Simone (un sempre più ligneo Daniele Liotti) ha appena fatto l'amore con Silvia (... ma perchè le luci di posizione della Twingo dovrebbero lampeggiare al ritmo del loro rapporto?), che lei è già sicura di essere rimasta in cinta. 10 (dieci) test di gravidanza lo confermano, ma Simone non ha alcuna intenzione di assumersi le proprie responsabilità: lui Silvia la conosce appena! E' così che seguiamo la vita di un nervosissimo Simone, dei suoi amici, colleghi e conoscenti lungo i nove mesi che ci separano dal tanto indesiderato evento. Cameriere su di un vagone ristorante, Simone passa la maggior parte del suo tempo in treno, su quelle carrozze nelle quali si svolge l'intero film e dove incontriamo i personaggi più variopinti: Leo (Valerio Mastandrea, bravo quanto eternamente fedele al proprio ruolo), è il collega prodigo di consigli e costantemente interessato al gentil sesso, Rocco, il cuoco ciociaro che non può rinunciare ai soffritti ed agli odori da capogiro della propria cucina, Torrenzia (Iaia Forte, in una parte ben poco incisiva), diplomata in conservatorio ma assunta come controllore per un errore burocratico (???), Padre Kurt (Francesco Siciliano), tormentato dalle tentazioni della carne ed appassionato dei Nirvana, del cui cantante ha preso il nome, Toni Guano, viscido venditore d'assalto dalle mille sorprese, del quale non si riesce a capire se sia più un maniaco o un truffatore, Corinna, aspirante attrice che prepara i provini organizzando immancabili "recite" con i soliti compagni di scompartimento, ed il padre di Simone, e la madre di Silvia, e l'istruttrice di lotta greco romana della madre di Silvia, e l'amica di Simone, e l'amico dell'amica di SImone...

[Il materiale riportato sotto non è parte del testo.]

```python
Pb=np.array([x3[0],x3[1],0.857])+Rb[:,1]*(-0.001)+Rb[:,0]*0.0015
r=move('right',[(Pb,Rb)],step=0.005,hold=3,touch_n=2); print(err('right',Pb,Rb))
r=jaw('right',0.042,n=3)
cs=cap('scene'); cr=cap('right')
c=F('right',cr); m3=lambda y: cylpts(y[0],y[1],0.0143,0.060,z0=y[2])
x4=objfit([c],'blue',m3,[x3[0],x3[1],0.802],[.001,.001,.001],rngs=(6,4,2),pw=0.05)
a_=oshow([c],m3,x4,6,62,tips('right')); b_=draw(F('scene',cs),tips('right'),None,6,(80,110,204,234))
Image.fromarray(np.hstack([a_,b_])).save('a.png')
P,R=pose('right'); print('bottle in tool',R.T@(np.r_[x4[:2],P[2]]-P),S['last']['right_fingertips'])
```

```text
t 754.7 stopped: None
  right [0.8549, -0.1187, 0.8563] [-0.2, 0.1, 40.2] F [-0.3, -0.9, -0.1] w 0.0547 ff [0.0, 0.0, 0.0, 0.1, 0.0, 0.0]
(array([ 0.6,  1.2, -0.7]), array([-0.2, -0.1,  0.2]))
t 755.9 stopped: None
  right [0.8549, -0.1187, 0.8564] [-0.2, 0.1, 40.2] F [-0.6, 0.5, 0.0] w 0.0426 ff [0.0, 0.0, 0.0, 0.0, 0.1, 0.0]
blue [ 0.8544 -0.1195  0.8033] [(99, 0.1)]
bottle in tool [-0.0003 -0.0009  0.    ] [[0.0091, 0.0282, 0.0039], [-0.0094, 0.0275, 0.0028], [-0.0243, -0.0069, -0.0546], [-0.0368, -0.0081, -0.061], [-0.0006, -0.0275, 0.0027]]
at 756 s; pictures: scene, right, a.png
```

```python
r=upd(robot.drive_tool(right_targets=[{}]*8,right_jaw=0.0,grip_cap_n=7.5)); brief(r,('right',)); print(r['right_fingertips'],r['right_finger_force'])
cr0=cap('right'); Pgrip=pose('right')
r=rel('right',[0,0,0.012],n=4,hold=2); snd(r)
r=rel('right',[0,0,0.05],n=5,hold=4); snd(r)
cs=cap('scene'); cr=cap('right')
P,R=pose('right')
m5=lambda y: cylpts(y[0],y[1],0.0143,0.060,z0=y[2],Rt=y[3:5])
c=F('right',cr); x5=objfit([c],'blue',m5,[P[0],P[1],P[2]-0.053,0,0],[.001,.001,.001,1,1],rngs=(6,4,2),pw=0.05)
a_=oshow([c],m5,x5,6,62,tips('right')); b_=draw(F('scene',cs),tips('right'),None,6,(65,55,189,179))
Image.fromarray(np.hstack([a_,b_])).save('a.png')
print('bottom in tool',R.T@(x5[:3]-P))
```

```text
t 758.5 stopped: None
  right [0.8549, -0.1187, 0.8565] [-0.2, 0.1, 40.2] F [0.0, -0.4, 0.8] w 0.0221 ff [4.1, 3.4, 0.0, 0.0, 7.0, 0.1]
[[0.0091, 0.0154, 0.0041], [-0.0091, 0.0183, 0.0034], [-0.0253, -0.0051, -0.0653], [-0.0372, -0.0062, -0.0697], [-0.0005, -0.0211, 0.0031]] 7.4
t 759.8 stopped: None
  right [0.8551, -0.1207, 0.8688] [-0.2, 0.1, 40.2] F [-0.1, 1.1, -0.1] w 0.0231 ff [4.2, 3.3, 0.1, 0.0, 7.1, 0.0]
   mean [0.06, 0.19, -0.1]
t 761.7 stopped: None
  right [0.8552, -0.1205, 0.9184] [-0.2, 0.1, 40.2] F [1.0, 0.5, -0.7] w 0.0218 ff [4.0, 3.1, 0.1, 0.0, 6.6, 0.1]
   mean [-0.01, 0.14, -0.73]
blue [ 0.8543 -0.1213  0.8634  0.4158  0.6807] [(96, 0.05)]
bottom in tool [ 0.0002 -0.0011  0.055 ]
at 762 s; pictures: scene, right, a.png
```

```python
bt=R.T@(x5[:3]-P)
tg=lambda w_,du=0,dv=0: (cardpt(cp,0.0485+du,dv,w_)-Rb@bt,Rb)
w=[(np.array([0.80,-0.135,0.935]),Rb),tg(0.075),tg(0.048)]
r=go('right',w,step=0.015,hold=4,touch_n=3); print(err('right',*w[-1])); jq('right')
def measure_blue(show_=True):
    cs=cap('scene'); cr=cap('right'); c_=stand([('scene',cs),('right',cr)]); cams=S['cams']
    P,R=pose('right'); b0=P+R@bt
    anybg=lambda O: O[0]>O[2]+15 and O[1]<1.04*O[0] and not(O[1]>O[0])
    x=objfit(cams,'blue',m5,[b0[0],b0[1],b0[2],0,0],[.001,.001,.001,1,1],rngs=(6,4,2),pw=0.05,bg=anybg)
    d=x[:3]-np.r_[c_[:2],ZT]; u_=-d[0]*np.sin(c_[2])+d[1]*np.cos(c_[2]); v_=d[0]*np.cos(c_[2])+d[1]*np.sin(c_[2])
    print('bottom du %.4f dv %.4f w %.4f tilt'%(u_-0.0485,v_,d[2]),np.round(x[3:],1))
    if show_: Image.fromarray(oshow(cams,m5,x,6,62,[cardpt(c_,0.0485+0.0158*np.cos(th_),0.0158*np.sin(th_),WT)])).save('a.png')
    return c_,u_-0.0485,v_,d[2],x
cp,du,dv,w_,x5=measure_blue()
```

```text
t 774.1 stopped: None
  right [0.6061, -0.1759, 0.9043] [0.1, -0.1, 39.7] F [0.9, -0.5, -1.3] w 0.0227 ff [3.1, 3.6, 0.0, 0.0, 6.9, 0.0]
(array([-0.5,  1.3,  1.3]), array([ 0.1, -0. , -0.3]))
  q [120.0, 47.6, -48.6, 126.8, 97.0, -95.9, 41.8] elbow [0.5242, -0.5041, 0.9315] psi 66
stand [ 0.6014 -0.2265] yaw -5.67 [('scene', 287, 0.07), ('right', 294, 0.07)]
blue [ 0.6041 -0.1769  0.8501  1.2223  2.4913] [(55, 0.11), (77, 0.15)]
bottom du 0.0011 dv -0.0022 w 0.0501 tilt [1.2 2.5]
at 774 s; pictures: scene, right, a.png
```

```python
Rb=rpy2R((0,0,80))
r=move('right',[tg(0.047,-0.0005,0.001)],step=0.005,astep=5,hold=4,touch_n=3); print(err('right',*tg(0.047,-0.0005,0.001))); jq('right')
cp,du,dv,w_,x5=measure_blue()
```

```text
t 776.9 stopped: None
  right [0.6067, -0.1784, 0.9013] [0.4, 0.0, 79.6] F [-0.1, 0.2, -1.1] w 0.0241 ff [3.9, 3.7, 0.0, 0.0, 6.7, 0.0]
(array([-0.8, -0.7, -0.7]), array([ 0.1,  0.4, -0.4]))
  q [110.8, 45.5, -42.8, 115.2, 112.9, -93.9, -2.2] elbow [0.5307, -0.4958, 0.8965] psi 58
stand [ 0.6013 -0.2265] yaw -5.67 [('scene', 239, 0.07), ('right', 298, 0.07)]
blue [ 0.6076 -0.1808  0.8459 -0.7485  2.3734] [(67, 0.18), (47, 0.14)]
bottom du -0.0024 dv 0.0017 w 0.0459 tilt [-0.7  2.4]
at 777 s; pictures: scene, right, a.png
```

Accozzaglia di scenette che non riescono a divertire e di personaggi del tutto insignificanti, Abbiamo Solo Fatto L'Amore può essere unicamente definito come imbarazzante, una fiera dell'improbabile (il Monsignore che insegna a Padre Kurt a baciare ed il farmacista che applica una sovrattassa notturna di 50.000 lire sulla vendita di preservativi ne sono solo un insignificante esempio) che sembra affidata al caso se non alla buona volontà di interpreti abbandonati a loro stessi. Ma se la regia è assente, alla sceneggiatura non tocca di certo una sorte migliore, con situazioni approssimative e dialoghi pressocchè inesistenti. Unica "qualità" apprezzabile la breve durata che pone fine alla nostra agonia in tempi fortunatamente contenuti.